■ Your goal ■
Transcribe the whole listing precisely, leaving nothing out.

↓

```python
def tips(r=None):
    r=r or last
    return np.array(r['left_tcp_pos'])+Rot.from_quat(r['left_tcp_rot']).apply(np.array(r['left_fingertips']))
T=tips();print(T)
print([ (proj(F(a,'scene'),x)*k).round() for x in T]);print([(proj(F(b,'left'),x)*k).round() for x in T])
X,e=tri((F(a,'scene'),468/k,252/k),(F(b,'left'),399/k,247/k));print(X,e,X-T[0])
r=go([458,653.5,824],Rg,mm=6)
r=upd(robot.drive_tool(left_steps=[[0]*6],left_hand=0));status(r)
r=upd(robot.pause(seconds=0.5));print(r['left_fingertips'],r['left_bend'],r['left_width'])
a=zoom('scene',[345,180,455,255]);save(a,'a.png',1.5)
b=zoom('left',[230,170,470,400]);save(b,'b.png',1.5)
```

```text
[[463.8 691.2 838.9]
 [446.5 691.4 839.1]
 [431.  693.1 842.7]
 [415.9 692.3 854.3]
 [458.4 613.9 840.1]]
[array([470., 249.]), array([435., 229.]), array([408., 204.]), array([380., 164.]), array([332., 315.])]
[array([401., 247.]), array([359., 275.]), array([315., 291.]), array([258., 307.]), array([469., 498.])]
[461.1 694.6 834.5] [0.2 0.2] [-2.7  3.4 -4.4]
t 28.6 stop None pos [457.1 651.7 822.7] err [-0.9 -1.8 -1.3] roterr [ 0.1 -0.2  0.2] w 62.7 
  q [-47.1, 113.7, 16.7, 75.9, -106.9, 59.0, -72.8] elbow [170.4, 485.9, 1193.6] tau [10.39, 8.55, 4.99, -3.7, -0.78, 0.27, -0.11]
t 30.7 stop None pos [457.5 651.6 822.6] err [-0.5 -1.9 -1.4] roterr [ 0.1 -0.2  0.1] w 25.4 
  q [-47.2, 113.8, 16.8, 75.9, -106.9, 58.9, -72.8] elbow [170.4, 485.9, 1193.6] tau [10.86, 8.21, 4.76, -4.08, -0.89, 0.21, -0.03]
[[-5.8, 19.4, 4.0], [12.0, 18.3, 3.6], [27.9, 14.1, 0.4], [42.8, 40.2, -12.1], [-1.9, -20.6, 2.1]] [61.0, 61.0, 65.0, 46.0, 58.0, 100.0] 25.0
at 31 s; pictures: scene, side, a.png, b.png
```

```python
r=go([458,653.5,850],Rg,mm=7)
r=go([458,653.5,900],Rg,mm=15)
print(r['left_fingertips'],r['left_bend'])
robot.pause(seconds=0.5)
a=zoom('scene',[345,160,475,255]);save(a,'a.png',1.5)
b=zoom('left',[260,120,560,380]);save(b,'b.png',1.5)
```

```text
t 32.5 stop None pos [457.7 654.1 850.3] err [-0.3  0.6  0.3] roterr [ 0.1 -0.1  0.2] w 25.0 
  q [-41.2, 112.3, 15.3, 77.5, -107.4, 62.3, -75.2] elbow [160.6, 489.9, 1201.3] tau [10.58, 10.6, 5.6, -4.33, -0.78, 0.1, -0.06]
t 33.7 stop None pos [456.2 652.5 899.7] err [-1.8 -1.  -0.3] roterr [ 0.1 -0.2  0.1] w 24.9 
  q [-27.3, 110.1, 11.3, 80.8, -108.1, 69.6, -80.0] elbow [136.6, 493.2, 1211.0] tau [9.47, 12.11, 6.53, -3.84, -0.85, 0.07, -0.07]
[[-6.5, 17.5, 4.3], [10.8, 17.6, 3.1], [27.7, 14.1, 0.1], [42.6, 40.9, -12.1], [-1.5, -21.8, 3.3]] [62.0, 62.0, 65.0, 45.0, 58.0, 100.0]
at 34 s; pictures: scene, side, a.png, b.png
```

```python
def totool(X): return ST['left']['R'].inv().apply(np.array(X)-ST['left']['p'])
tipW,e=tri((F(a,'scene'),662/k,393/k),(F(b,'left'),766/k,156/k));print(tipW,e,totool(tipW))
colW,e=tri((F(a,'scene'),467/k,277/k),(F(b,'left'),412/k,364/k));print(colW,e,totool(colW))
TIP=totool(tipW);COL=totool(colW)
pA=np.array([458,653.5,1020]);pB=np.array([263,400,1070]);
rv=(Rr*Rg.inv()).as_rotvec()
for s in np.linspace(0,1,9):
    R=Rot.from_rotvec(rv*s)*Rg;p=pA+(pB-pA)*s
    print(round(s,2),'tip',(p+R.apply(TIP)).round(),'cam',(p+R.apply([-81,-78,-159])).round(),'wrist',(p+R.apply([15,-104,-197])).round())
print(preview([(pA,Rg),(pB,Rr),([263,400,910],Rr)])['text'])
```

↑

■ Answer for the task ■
```python
def tips(r=None):
    r=r or last
    return np.array(r['left_tcp_pos'])+Rot.from_quat(r['left_tcp_rot']).apply(np.array(r['left_fingertips']))
T=tips();print(T)
print([ (proj(F(a,'scene'),x)*k).round() for x in T]);print([(proj(F(b,'left'),x)*k).round() for x in T])
X,e=tri((F(a,'scene'),468/k,252/k),(F(b,'left'),399/k,247/k));print(X,e,X-T[0])
r=go([458,653.5,824],Rg,mm=6)
r=upd(robot.drive_tool(left_steps=[[0]*6],left_hand=0));status(r)
r=upd(robot.pause(seconds=0.5));print(r['left_fingertips'],r['left_bend'],r['left_width'])
a=zoom('scene',[345,180,455,255]);save(a,'a.png',1.5)
b=zoom('left',[230,170,470,400]);save(b,'b.png',1.5)
```

```text
[[463.8 691.2 838.9]
 [446.5 691.4 839.1]
 [431.  693.1 842.7]
 [415.9 692.3 854.3]
 [458.4 613.9 840.1]]
[array([470., 249.]), array([435., 229.]), array([408., 204.]), array([380., 164.]), array([332., 315.])]
[array([401., 247.]), array([359., 275.]), array([315., 291.]), array([258., 307.]), array([469., 498.])]
[461.1 694.6 834.5] [0.2 0.2] [-2.7  3.4 -4.4]
t 28.6 stop None pos [457.1 651.7 822.7] err [-0.9 -1.8 -1.3] roterr [ 0.1 -0.2  0.2] w 62.7 
  q [-47.1, 113.7, 16.7, 75.9, -106.9, 59.0, -72.8] elbow [170.4, 485.9, 1193.6] tau [10.39, 8.55, 4.99, -3.7, -0.78, 0.27, -0.11]
t 30.7 stop None pos [457.5 651.6 822.6] err [-0.5 -1.9 -1.4] roterr [ 0.1 -0.2  0.1] w 25.4 
  q [-47.2, 113.8, 16.8, 75.9, -106.9, 58.9, -72.8] elbow [170.4, 485.9, 1193.6] tau [10.86, 8.21, 4.76, -4.08, -0.89, 0.21, -0.03]
[[-5.8, 19.4, 4.0], [12.0, 18.3, 3.6], [27.9, 14.1, 0.4], [42.8, 40.2, -12.1], [-1.9, -20.6, 2.1]] [61.0, 61.0, 65.0, 46.0, 58.0, 100.0] 25.0
at 31 s; pictures: scene, side, a.png, b.png
```

```python
r=go([458,653.5,850],Rg,mm=7)
r=go([458,653.5,900],Rg,mm=15)
print(r['left_fingertips'],r['left_bend'])
robot.pause(seconds=0.5)
a=zoom('scene',[345,160,475,255]);save(a,'a.png',1.5)
b=zoom('left',[260,120,560,380]);save(b,'b.png',1.5)
```

```text
t 32.5 stop None pos [457.7 654.1 850.3] err [-0.3  0.6  0.3] roterr [ 0.1 -0.1  0.2] w 25.0 
  q [-41.2, 112.3, 15.3, 77.5, -107.4, 62.3, -75.2] elbow [160.6, 489.9, 1201.3] tau [10.58, 10.6, 5.6, -4.33, -0.78, 0.1, -0.06]
t 33.7 stop None pos [456.2 652.5 899.7] err [-1.8 -1.  -0.3] roterr [ 0.1 -0.2  0.1] w 24.9 
  q [-27.3, 110.1, 11.3, 80.8, -108.1, 69.6, -80.0] elbow [136.6, 493.2, 1211.0] tau [9.47, 12.11, 6.53, -3.84, -0.85, 0.07, -0.07]
[[-6.5, 17.5, 4.3], [10.8, 17.6, 3.1], [27.7, 14.1, 0.1], [42.6, 40.9, -12.1], [-1.5, -21.8, 3.3]] [62.0, 62.0, 65.0, 45.0, 58.0, 100.0]
at 34 s; pictures: scene, side, a.png, b.png
```

```python
def totool(X): return ST['left']['R'].inv().apply(np.array(X)-ST['left']['p'])
tipW,e=tri((F(a,'scene'),662/k,393/k),(F(b,'left'),766/k,156/k));print(tipW,e,totool(tipW))
colW,e=tri((F(a,'scene'),467/k,277/k),(F(b,'left'),412/k,364/k));print(colW,e,totool(colW))
TIP=totool(tipW);COL=totool(colW)
pA=np.array([458,653.5,1020]);pB=np.array([263,400,1070]);
rv=(Rr*Rg.inv()).as_rotvec()
for s in np.linspace(0,1,9):
    R=Rot.from_rotvec(rv*s)*Rg;p=pA+(pB-pA)*s
    print(round(s,2),'tip',(p+R.apply(TIP)).round(),'cam',(p+R.apply([-81,-78,-159])).round(),'wrist',(p+R.apply([15,-104,-197])).round())
print(preview([(pA,Rg),(pB,Rr),([263,400,910],Rr)])['text'])
```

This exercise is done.